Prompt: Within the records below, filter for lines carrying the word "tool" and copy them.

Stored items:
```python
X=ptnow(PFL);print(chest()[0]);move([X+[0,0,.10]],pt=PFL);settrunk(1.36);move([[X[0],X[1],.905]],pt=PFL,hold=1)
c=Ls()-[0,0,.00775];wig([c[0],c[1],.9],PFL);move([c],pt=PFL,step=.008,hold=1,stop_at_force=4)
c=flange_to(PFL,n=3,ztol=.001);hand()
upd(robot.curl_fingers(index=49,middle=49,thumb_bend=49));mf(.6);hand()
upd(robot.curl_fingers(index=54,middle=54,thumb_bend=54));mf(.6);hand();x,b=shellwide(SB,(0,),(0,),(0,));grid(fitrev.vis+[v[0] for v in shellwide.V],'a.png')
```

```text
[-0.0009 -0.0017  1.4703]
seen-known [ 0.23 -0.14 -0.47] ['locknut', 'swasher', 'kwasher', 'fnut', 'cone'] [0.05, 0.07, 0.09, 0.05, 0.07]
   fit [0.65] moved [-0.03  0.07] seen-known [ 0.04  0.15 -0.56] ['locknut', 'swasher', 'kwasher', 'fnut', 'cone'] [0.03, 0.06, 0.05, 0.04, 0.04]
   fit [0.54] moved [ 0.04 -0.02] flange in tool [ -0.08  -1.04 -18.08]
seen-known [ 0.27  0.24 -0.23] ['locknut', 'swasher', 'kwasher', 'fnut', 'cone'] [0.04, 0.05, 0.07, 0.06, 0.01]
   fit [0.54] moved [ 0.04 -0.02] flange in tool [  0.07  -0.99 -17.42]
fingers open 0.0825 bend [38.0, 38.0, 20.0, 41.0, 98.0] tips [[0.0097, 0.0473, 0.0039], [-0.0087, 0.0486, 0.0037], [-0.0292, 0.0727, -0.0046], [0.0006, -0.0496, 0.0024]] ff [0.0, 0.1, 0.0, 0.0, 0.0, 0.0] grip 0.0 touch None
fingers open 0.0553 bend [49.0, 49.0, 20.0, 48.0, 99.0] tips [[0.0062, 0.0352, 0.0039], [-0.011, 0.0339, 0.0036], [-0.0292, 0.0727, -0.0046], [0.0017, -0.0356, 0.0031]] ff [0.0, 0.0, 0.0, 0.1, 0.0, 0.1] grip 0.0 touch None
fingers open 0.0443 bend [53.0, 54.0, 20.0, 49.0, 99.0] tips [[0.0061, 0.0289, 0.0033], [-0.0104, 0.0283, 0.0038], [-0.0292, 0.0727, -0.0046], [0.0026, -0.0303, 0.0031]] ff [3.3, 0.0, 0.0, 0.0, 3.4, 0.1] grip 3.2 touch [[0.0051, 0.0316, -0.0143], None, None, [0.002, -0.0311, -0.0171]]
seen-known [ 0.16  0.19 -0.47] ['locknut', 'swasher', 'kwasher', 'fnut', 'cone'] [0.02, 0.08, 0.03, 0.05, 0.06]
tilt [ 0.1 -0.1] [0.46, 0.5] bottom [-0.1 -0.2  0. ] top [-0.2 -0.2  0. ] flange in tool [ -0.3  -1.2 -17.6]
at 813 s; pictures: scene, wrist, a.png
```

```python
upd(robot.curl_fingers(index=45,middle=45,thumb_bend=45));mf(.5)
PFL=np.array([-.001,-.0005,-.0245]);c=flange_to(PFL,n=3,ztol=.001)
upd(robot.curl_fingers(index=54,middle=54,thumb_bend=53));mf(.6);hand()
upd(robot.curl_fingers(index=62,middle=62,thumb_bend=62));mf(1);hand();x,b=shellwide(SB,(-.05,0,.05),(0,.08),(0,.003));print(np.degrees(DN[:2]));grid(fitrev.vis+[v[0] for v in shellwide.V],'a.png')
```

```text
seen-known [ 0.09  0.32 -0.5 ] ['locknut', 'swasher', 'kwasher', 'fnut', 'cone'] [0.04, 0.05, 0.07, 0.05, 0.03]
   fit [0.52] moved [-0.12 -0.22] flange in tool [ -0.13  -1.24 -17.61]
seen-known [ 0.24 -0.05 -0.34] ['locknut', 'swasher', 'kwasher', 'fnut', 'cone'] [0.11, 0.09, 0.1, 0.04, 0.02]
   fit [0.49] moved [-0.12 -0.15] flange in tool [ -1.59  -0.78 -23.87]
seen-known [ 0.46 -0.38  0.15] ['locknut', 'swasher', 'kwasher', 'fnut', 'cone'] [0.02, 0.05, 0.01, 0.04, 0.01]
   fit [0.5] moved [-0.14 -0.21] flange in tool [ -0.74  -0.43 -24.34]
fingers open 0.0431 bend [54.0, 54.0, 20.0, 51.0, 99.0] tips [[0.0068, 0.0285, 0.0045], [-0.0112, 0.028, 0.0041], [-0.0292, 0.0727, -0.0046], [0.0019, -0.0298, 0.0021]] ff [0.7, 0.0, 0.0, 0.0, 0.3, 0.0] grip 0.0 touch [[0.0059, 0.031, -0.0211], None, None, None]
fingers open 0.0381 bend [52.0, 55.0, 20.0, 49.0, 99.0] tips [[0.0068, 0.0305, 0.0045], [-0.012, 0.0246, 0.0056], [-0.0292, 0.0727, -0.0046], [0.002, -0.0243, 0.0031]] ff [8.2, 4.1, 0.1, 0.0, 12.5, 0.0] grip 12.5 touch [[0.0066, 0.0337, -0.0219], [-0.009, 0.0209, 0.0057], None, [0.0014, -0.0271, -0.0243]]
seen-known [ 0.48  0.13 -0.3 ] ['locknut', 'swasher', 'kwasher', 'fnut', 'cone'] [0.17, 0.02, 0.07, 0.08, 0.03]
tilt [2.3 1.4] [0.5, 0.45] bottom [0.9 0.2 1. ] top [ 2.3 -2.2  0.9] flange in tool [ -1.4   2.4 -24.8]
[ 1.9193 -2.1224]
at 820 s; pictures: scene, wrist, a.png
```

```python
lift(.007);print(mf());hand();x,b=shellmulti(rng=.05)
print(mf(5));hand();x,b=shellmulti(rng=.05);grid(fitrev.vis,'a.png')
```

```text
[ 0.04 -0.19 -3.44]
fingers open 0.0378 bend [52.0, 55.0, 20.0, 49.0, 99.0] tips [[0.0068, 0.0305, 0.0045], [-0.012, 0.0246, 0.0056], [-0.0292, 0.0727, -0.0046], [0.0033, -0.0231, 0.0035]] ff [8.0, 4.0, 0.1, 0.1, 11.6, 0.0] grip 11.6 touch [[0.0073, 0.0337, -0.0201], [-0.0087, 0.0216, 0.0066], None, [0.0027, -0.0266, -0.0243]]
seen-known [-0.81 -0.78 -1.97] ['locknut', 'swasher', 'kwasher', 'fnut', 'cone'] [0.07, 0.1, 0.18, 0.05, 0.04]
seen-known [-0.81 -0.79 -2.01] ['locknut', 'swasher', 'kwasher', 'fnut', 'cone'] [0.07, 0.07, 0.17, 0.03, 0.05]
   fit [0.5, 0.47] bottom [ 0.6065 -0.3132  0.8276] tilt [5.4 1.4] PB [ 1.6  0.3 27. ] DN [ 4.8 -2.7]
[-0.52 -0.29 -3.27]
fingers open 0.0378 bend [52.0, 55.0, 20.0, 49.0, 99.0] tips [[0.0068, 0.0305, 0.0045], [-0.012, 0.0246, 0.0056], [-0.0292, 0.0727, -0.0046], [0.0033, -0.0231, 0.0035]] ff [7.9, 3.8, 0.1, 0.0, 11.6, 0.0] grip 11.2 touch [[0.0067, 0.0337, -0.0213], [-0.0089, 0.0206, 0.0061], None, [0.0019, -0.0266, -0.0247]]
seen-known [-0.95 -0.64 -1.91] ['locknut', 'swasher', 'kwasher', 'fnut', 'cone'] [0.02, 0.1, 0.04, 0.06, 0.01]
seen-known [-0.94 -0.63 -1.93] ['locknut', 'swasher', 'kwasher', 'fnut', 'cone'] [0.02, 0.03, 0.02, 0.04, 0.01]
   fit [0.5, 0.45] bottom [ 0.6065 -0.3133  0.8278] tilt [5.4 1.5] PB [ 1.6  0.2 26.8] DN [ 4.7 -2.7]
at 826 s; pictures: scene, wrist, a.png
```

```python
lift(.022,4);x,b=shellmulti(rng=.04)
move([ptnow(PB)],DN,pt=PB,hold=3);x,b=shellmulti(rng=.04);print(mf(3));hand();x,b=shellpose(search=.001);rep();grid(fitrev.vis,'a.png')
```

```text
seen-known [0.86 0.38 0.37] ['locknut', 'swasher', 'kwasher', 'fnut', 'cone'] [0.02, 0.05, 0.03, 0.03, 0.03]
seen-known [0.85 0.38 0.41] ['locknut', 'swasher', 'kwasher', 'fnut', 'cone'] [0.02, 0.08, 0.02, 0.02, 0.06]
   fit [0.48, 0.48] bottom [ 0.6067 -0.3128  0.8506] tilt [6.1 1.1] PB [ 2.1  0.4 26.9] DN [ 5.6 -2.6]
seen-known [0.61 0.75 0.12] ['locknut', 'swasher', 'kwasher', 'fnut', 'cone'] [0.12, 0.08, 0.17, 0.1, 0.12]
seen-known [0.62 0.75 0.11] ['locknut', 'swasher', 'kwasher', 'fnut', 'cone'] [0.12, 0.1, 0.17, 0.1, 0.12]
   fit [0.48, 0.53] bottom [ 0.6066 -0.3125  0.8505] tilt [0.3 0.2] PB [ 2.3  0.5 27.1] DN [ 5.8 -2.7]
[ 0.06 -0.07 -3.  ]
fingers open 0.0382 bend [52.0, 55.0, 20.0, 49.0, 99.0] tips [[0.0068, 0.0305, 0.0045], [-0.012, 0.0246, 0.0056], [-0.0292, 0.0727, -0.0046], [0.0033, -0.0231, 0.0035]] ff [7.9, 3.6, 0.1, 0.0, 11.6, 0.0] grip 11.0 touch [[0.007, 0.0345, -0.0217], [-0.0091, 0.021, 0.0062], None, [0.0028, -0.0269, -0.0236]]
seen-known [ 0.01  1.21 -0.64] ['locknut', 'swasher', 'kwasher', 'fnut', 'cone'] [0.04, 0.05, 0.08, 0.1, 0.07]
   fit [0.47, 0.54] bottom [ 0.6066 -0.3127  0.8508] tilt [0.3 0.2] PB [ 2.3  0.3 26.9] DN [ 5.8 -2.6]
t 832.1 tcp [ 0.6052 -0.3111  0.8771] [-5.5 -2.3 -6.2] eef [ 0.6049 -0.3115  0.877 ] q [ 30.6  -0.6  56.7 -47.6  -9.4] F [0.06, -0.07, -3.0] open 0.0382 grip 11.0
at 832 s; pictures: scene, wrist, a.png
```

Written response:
   fit [0.54] moved [ 0.04 -0.02] flange in tool [ -0.08  -1.04 -18.08]
   fit [0.54] moved [ 0.04 -0.02] flange in tool [  0.07  -0.99 -17.42]
tilt [ 0.1 -0.1] [0.46, 0.5] bottom [-0.1 -0.2  0. ] top [-0.2 -0.2  0. ] flange in tool [ -0.3  -1.2 -17.6]
   fit [0.52] moved [-0.12 -0.22] flange in tool [ -0.13  -1.24 -17.61]
   fit [0.49] moved [-0.12 -0.15] flange in tool [ -1.59  -0.78 -23.87]
   fit [0.5] moved [-0.14 -0.21] flange in tool [ -0.74  -0.43 -24.34]
tilt [2.3 1.4] [0.5, 0.45] bottom [0.9 0.2 1. ] top [ 2.3 -2.2  0.9] flange in tool [ -1.4   2.4 -24.8]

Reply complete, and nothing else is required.